Я не просто так сижу на крылечке. У меня появилась цель. Пусть только появится прохожий, я подойду к нему, кто бы он ни был, и попрошу, чтобы он взял меня с собой в театр. Я не сомневалась, что именно туда он и направится, прохожий, куда же ему еще? Представление, конечно, уже началось. Но это не важно. Мне приятно воображать, как я вхожу в сарай Нисона Горелика, который на сегодняшний вечер превратился в театр. Не с тетей я вхожу и не с ее детьми, а с чужим человеком, не знаю, не ведаю, кто он такой. У него доброе лицо, и я с ним пошла. Все головы поворачиваются ко мне, и тете моей становится стыдно, очень стыдно. Почтения к тете у меня как не бывало. Мне хочется ей досадить. Пусть ей будет стыдно. Так ей и надо. Именно сейчас, когда ее нет рядом, я по-настоящему вижу ее, Серое, плоское лицо. И темное, как туча.

На улице повеяло прохладой.

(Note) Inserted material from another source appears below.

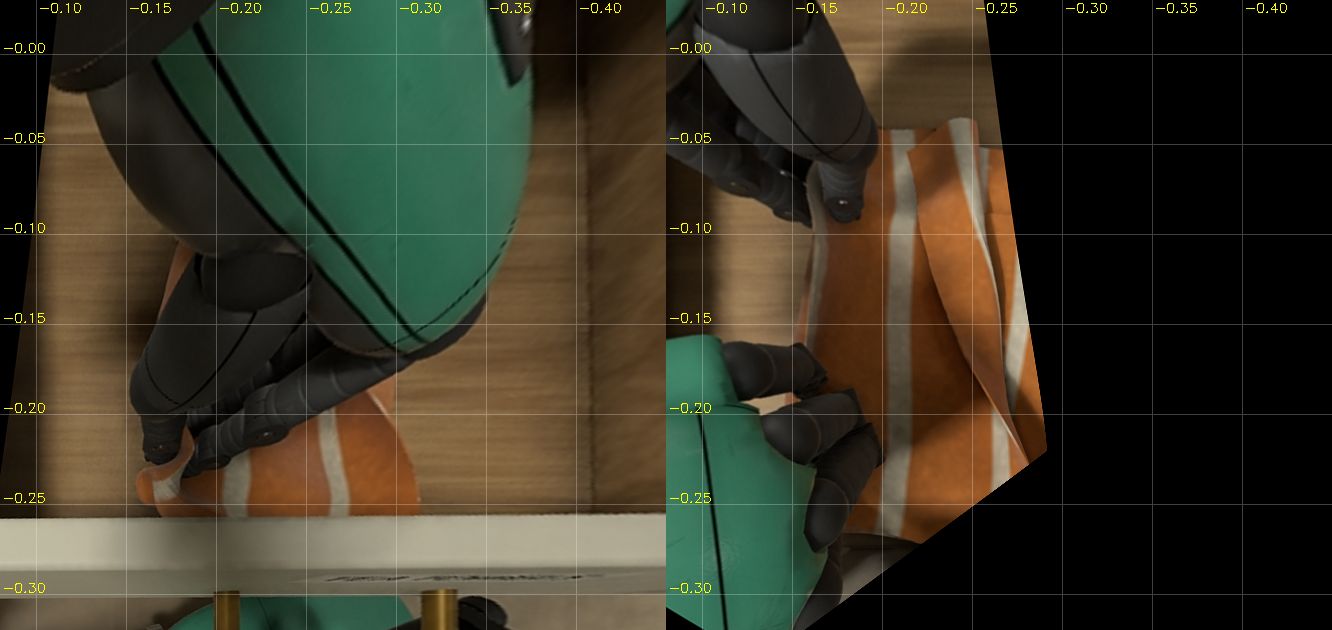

Рыжий песик перебежал наискосок через улицу и скрылся за лавкой с висячим замком на двери. Мне надоело сидеть на крылечке. Заныло под ложечкой — есть хочется.

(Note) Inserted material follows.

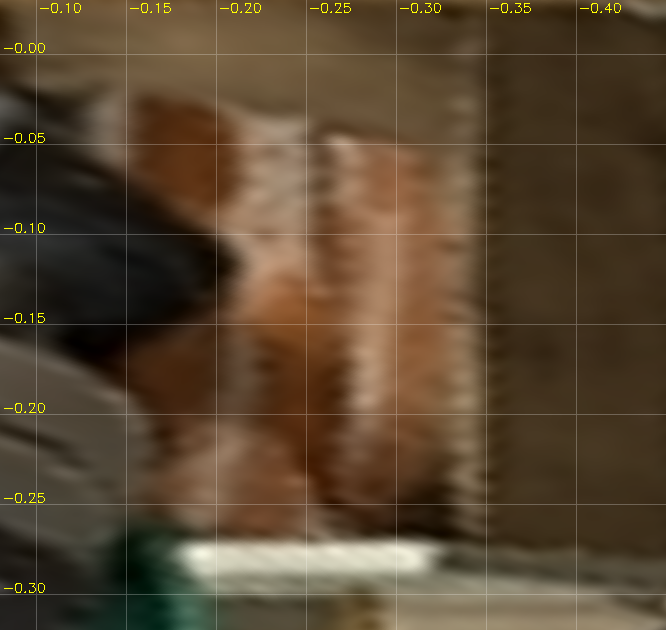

В кухне сумрачно и тихо. На деревянной скамейке рядом с печью стоит чугунок без крышки. Заглядываю внутрь. На дне чугунка немного фасоли, оставшейся от субботнего обеда. Рука опускается в чугун, пальцы вылавливают несколько фасолинок и быстро бросают в рот. Еще и еще раз.

Н а  и с х о д е  с у б б о т ы. Я и Дрейже.

— Вот как! Ты тоже встаешь из-за праздничного стола голодная?

Мои руки… Ой, мои руки… Пальцы липкие… Пожар на моем лице. Пламенем горит.

— Чего ты стыдишься, дурочка, разве я не знаю, что кусок становится тебе поперек горла!

Голос моей мамы… Откуда у Дрейже мамин голос, ведь второго такого на свете нет. Когда моя мама говорит, я прислушиваюсь не столько к ее словам, сколько к тому, что между словами. Маме я об этом ни разу не сказала. Когда она говорит, мне кажется, будто в воздухе после каждого ее слова повисает еще какой-то звук, еле слышный. Я знаю, почему это. Голос у моей мамы не для разговора, а чтобы петь. Ох и поет же она, моя мама…

В субботние сумерки, после захода солнца, мы сидим — мой папа, братья, сестра со своими подружками — и слушаем, как поет моя мама. Песню за песней. Летом, бывает, соседка останавливается у открытой двери, из-за ее плеча и другая выглядывает. Все слушают, как поет моя мама. Когда она умолкает, соседки тихо, на кончиках пальцев входят в дом и усаживаются на кушетке. А мама запевает новую песню.

Я очень люблю субботний вечер у нас в доме. Моя мама поет. А в комнате сгущаются сумерки, и мне становится грустно. Я тоскую по субботе, она на исходе. Я тоскую по маминому пению, хотя пока она еще поет. Но я наперед знаю: вот-вот мама выглянет в окно и в вечернем сумраке увидит на небе звезду.